Tras estudiar la licenciatura en arquitectura en la Ibero, Ruiz Galindo se trasladó a Los Ángeles para hacer su maestría en el Southern California Institute of Architecture. Ahí conoció a Mecky Reuss, también arquitecto, originario de Holanda, y su futuro socio fundador en Pedro y Juana.
Entre sus creaciones destaca la mesa Hellmut (que se puede transformar en una banca), diseñada para la inauguración del Museo Jumex y la cual formó parte del programa “What is the role of the Contemporary Museum?”. En el Museo de Arte Contemporáneo de Chicago (MCA por sus siglas en inglés) presentaron su instalación From the Tropics with Love, un jardín urbano con 221 macetas y lámparas que subvierte la realidad del frío clima de esa ciudad. En el marco de la Biennal de Arquitectura de Chicago de 2016 rediseñaron la Randolph Square, del Centro Cultural de Chicago —cuya demolición fue impedida gracias a la oposición de los ciudadanos—, conocida como la sala de estar pública de la ciudad.
Jóvenes y desenfadados, Ana Paula y Mecky desean que cada quien cree su propia calificación e imagen de sus proyectos y de la identidad de Pedro y Juana, aunque aseguran que les gusta jugar con cierto humor. De hecho, para bautizar el estudio buscaban nombres comunes de México, que sonaran bien y que de alguna manera fuera simpático.

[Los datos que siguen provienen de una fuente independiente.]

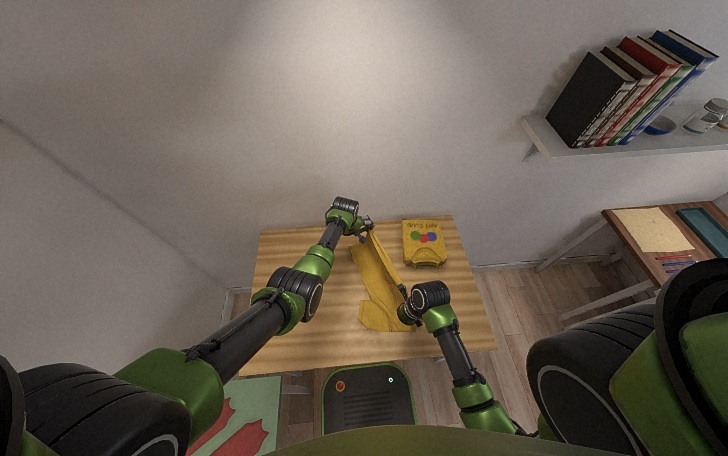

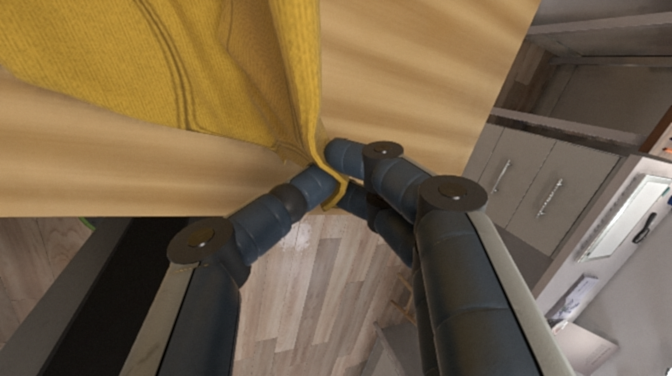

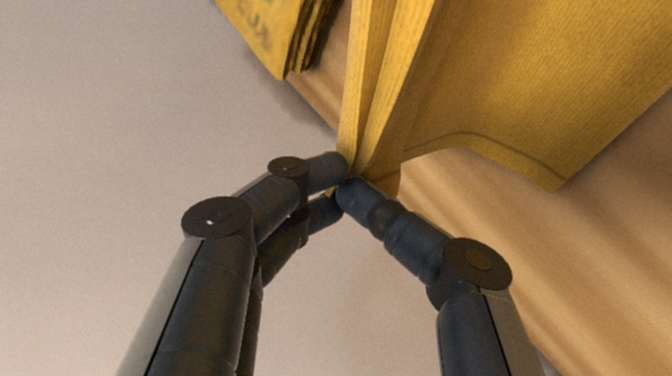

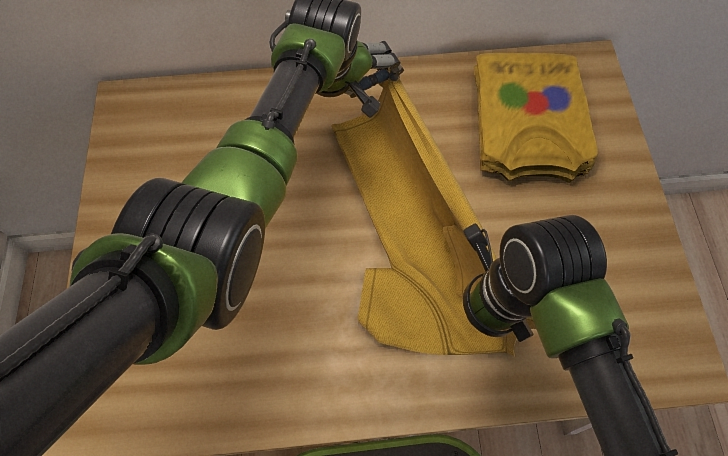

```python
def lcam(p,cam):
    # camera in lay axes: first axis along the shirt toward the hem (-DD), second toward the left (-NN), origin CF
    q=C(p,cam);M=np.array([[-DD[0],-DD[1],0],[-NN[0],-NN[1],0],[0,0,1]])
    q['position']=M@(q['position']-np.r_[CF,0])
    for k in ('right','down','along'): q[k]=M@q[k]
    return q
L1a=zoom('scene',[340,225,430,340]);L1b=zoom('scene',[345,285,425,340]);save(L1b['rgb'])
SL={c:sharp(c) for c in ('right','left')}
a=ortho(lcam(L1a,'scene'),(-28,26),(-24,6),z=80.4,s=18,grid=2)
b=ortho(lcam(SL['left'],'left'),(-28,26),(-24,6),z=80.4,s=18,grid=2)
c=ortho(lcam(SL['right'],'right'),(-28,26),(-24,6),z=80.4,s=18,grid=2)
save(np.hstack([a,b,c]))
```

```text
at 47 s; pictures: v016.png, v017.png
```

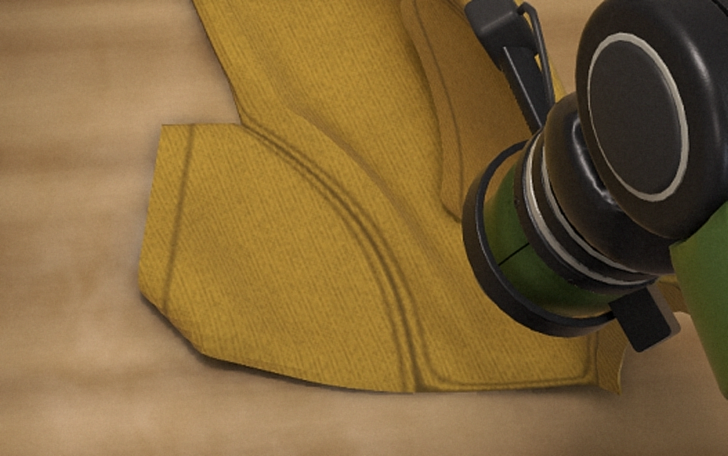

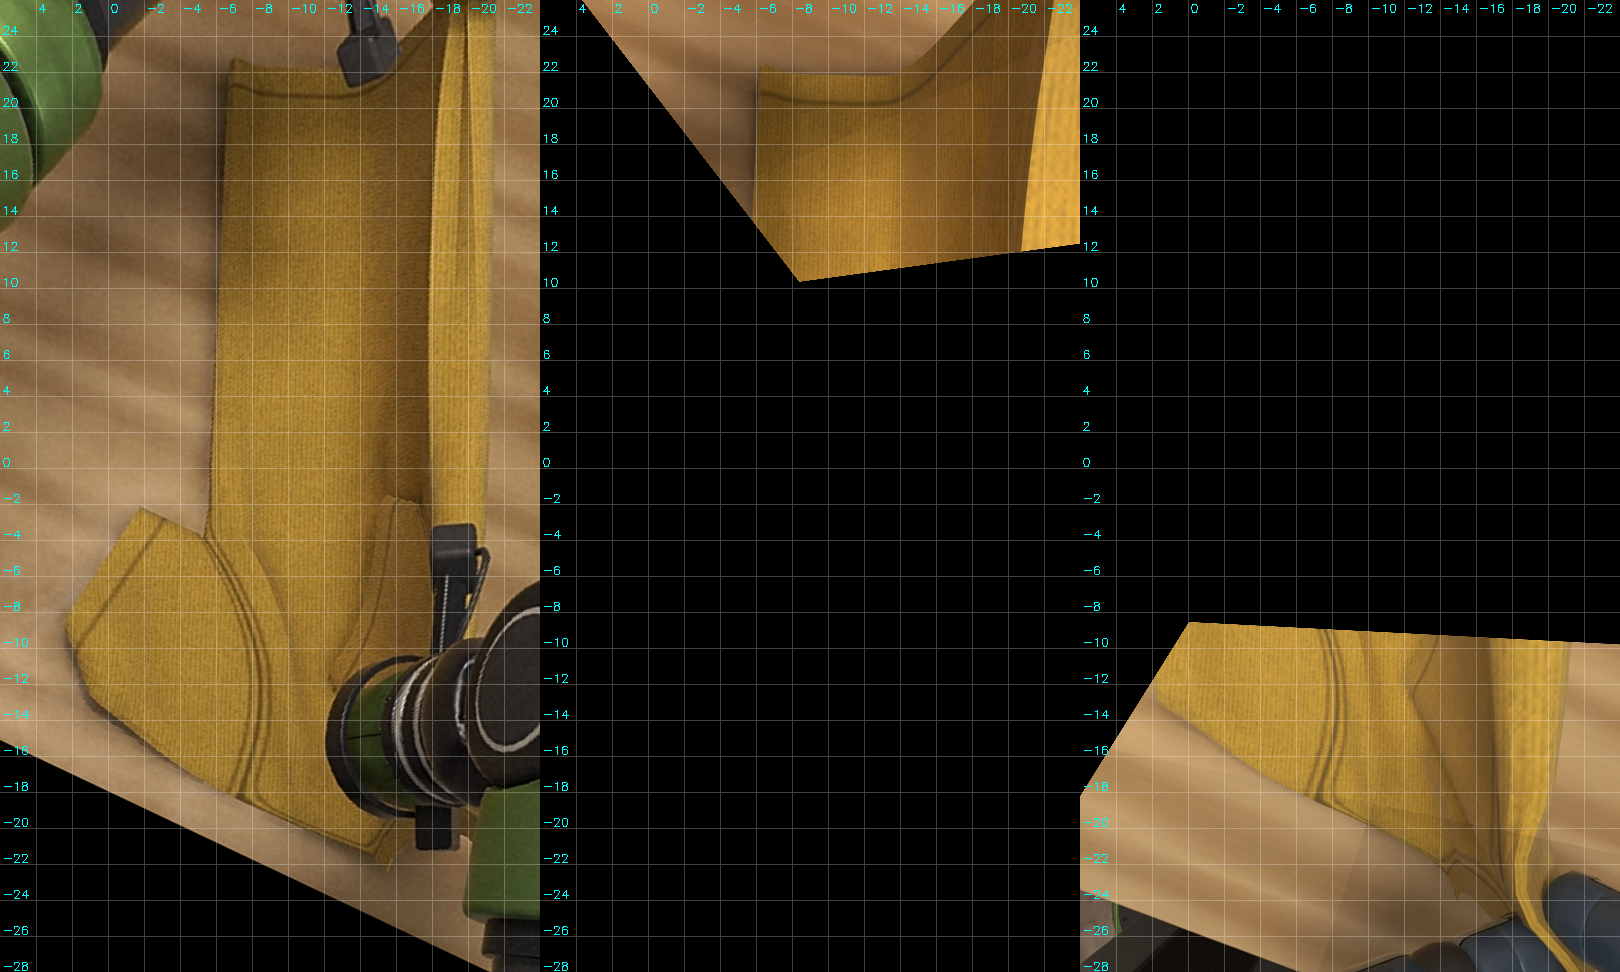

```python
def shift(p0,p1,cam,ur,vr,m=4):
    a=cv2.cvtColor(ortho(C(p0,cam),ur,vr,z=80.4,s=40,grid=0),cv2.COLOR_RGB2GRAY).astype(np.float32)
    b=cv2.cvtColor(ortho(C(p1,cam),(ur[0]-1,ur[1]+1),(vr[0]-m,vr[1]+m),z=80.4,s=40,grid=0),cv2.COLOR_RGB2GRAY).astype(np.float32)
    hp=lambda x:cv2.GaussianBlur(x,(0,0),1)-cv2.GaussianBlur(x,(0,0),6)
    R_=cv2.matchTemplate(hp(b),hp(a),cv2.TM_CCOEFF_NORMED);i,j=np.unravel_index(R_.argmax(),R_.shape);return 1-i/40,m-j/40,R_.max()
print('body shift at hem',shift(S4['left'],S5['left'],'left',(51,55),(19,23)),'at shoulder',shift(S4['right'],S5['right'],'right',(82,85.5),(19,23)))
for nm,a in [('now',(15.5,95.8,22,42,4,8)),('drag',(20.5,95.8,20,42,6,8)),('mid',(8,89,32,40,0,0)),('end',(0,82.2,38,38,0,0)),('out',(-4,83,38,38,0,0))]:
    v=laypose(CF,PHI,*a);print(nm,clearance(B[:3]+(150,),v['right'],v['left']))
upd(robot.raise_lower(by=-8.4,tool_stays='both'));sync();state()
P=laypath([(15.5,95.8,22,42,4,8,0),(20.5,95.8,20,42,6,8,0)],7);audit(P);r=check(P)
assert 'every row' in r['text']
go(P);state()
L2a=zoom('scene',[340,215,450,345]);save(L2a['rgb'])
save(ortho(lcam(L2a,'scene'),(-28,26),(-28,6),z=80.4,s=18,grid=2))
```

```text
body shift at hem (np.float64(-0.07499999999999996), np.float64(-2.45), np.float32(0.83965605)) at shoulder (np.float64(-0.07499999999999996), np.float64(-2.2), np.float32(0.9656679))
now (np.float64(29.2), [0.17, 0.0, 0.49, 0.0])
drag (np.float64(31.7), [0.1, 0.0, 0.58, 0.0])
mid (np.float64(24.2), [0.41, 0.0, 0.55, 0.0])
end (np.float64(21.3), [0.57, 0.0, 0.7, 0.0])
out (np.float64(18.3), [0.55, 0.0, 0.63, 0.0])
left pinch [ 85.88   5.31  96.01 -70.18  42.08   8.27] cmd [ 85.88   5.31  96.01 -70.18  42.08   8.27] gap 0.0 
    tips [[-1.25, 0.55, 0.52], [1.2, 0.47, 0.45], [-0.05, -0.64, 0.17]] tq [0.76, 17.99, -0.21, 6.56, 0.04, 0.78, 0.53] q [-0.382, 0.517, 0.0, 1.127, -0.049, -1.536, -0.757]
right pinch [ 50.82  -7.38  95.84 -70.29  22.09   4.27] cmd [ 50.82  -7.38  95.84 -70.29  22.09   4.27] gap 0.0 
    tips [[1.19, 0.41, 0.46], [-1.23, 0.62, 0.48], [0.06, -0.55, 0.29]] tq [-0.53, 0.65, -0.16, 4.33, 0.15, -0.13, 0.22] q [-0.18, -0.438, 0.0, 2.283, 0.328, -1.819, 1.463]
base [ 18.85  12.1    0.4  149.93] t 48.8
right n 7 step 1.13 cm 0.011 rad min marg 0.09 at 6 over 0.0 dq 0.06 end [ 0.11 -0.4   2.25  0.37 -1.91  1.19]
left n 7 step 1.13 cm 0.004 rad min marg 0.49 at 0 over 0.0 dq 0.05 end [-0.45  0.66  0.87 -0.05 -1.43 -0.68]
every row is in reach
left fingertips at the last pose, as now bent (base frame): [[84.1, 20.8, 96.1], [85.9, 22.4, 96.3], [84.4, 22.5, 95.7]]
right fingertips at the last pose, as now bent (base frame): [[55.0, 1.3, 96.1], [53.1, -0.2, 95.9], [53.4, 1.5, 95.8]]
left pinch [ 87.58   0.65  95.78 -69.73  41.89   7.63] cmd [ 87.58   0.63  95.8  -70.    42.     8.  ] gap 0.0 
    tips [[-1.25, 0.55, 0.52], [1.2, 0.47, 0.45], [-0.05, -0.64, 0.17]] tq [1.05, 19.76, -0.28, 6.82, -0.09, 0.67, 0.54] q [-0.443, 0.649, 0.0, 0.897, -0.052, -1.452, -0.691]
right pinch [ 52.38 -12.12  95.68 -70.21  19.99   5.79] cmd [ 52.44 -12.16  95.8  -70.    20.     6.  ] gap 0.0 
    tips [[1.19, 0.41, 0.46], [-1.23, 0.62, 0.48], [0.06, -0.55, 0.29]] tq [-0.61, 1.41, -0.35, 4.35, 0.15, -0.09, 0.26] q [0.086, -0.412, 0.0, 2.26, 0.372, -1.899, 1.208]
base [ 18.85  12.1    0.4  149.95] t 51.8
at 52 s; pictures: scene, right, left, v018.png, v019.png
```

“También nos gusta que otras personas cuenten una narrativa a partir de una de nuestras creaciones”, dice Ana Paula. “Todo lleva una narrativa en su creación y en la vida activa del objeto. El objeto tiene una vida anterior que es contada a través de los materiales que lo componen”, añade.
La innovación también se refleja en su definición de arquitectura. “Creo que la arquitectura a veces se puede entender como una disciplina muy rígida, la que hace únicamente edificios que están, duran y se preservan. En cambio, nosotros la entendemos como algo en constante movimiento, es algo que nos gusta empujar, probar cuáles son realmente sus límites”, señala Ana.
“Estamos básicamente buscando los límites de la arquitectura en toda la periferia de la producción cultural para encontrar lo que nos interesa fuera de lo que se considera arquitectura”, amplía Reuss.
En Pedro y Juana no se dedican solo a la producción de un bien inmueble, sino a la construcción dentro de una sociedad y una cultura que se da “casi a través de actos políticos y no en un espacio vacío”. Les interesa el espacio y qué sucede dentro de él. Así es como también llegaron al diseño de muebles, porque “la arquitectura es construcción de cualquier objeto que afecta el espacio en el que se encuentra”, afirma Ruiz Galindo.
Los arquitectos decidieron mudarse a la Ciudad de México, donde a pesar de batallar para conseguir proyectos grandes, la ciudad les ha ofrecido dos mundos para el área creativa: el industrial (como la aeronáutica y la automotriz) y el artesanal.
Young Architects fue fundado por el MoMA y el MoMA PS1 (sede del museo dedicada al arte contemporáneo) de Nueva York. El programa ofrece la oportunidad a talentos emergentes de presentar proyectos innovadores de arquitectura. Cada año los ganadores deben diseñar y montar una instalación temporal en el PS1, la cual debe proveer sombra, un sitio de descanso para visitantes y agua. Este año el reto es de Pedro y Juana.